El Grand Budapest Hotel de Wes Anderson, lleno de inventiva, hilaridad, color y diversión, también sostiene la gracia y una súplica por la comprensión.
Se dispara el arma inicial de Berlinale…y se van! Los buenos, los malos y todos los demás corriendo hacia arriba y hacia abajo y a través de pasillos de hojaldre El Grand Budapest Hotel en el apogeo de su esplendor, una historia fabulosa contada a un joven autor serio, escrita en un libro muy querido, exhibida en una magnífica película con una película, que cuenta una historia de aventura, de peligro y aflicción. Es una gran alegoría antigua para la buena vieja Europa antes de esa amenaza que todos conocemos muy bien, la de los botines, el gris y los escuadrones de la muerte en este período delicado y esperanzador entre las dos guerras. Es una cuenta propiamente dicha y educada, de delicadeza y encanto como un hojaldre de tres capas de la prominente pastelería de Mendl, dando voz e imagen no a las ideologías desastrosas gemelas que se ciernen sobre la historia europea como sombras de gigantes, pero más bien a su rechazo orgulloso y optimista, aunque lamentablemente no de su superación. Es una Europa celebrada de una manera que nunca podría ser en homenaje a uno de sus mejores autores destruidos por el continente que fue, a pesar de su gran arte y talento y por ninguna otra razón que ser quien es.
Qué apropiado que este cuento de hadas filmado (repleto con Schloße y Chateaux-forts) del Viejo Continente de Wes Anderson, como se imagina en sus lecturas y viajes, debería abrir el gran festival de cine de la ciudad, que fue uno de los cuarteles generales de esa fuerza destructiva del odio. Una fuerza que eliminó el glorioso potencial de ese frágil y casi Belle Époque, así como el escritor, Stefan Zweig, cuyo trabajo inspiró al cineasta a escribir las aventuras de M. Gustave de Ralph Fiennes, gerente de hotel y extremadamente encantador gerontophile libertine, quien insiste en tratar a los demás con medidas de cortesía casi imposibles, dignidad y lealtad en una Europa a punto de perder por segunda vez en ese siglo su progresividad, y de su compañero del Medio Oriente Mustafa Zero (de Conduite)? La muerte de Madame D. (Tilda Swinton como octogenaria) lleva a Gustave y Zero a filtrar audazmente una obra maestra renacentista pastiche (“Chico con manzana”) legítimamente legítimamente legítimamente legítimamente a él, pero codiciada por la familia rencorosa y codiciosa de Madame D. Huyen a la República Fantástica de Zubrowka .una mélange de Viena / Budapest / Hungría( ubicado en alturas alpinas) donde serán perseguidos por varios enemigos, autoridades y chicos malos, no menos importante de los cuales es un Willem Dafoe extremadamente convincente como archirrival Jopling, antes de la invasión sumaria de la Pequeña República de M. Gustave y luego la destrucción por el, bombardeo fuerzas del totalitarismo.
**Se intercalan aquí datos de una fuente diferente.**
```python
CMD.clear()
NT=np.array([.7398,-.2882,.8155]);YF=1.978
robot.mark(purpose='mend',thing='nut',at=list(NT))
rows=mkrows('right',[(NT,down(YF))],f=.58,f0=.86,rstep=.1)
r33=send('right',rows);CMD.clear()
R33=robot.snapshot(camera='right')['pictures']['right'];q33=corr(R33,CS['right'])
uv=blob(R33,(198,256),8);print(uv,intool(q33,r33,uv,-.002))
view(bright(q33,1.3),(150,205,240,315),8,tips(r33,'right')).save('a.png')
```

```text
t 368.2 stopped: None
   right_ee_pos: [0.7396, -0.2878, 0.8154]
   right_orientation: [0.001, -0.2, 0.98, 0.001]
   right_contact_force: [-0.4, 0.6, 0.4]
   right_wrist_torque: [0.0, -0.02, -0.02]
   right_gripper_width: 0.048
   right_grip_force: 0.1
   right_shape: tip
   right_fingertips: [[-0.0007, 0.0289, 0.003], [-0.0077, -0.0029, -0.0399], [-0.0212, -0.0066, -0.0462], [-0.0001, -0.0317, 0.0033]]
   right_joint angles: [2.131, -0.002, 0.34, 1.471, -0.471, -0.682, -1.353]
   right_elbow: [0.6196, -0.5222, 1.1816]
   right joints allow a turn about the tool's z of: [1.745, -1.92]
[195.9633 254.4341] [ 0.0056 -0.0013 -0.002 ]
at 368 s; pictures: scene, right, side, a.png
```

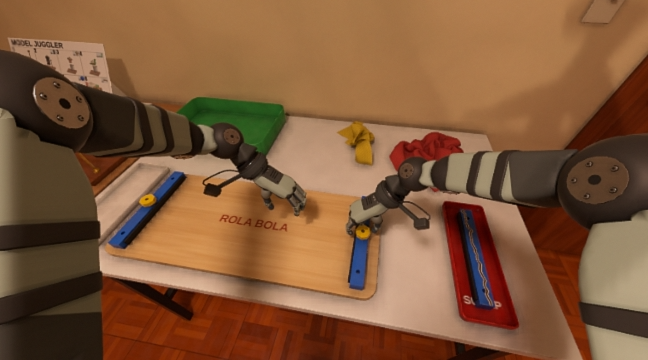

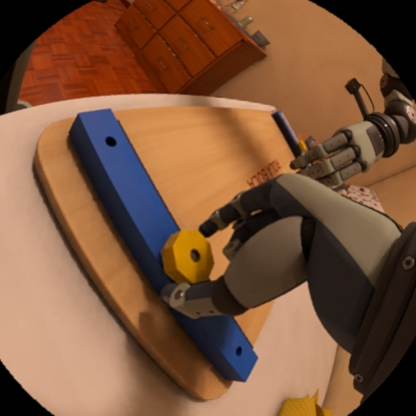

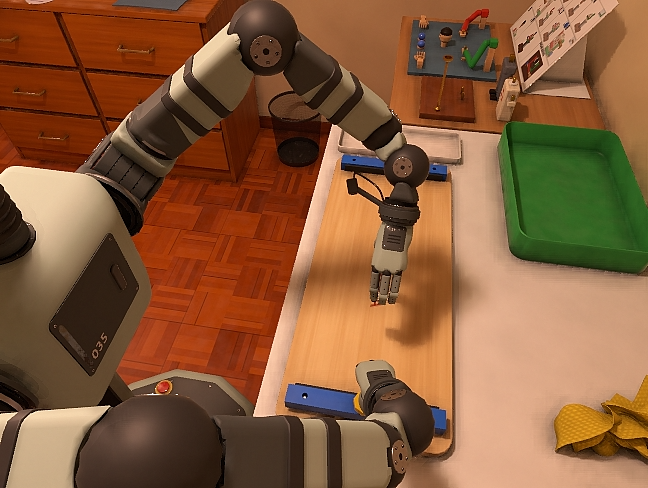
Además de la inventiva, la hilaridad y el color, y, seamos honestos, muy divertidos, de la última obra de Anderson, las fortalezas más sorprendentes de la película son su capacidad para sostener una ilusión de gracia y encontrar espacio para hacer una súplica humanista por un Entendimiento. demasiado raro en este siglo cínico. Uno de los momentos más conmovedores de la película ocurre después de que M. Gustave y su Lobby Boy vuelan en la cooperativa con la ayuda del calvo y tatuado Ludwig (Harvey Keitel) y su alegre grupo de reclusos. Después Zero preparó incorrectamente los detalles de su jailbreak, M. Gustave insulta a su aprendiz y confidente por nada más que haber sido un refugiado (desplegando entre los refugiados de Europa-pasado y Europa-presente) acusatorialmente preguntarle a su aprendiz lo que sea que haya en el mundo lo trajo allí en primer lugar. Tomado un relevo, el valiente Zero le cuenta el asesinato de sus padres, La destrucción de su pueblo, y su vuelo a Europa, a lo que responde M. Gustave, como solo sería apropiado, con un efusivo, compasivo, disculpa fraterna por haber dudado de la profundidad de su amistad, y por haber hablado el más pequeño de los insultos a su verdadero amigo y compañero.
Quizás es el americanismo de Anderson el que le permite plantear esta increíble creencia optimista, que aunque la Historia no se puede olvidar, de alguna manera aún podría avanzar, sin que esta fe parezca demasiado ingenua o desinformada, recordándonos el poder de la creencia. , la fuerza de la ficción. Es un poder ganado solo cuando lo “real” se ha quedado completamente atrás, ya que ha sido tan maravillosamente en lo irreal pero posible Grand Budapest Hotel.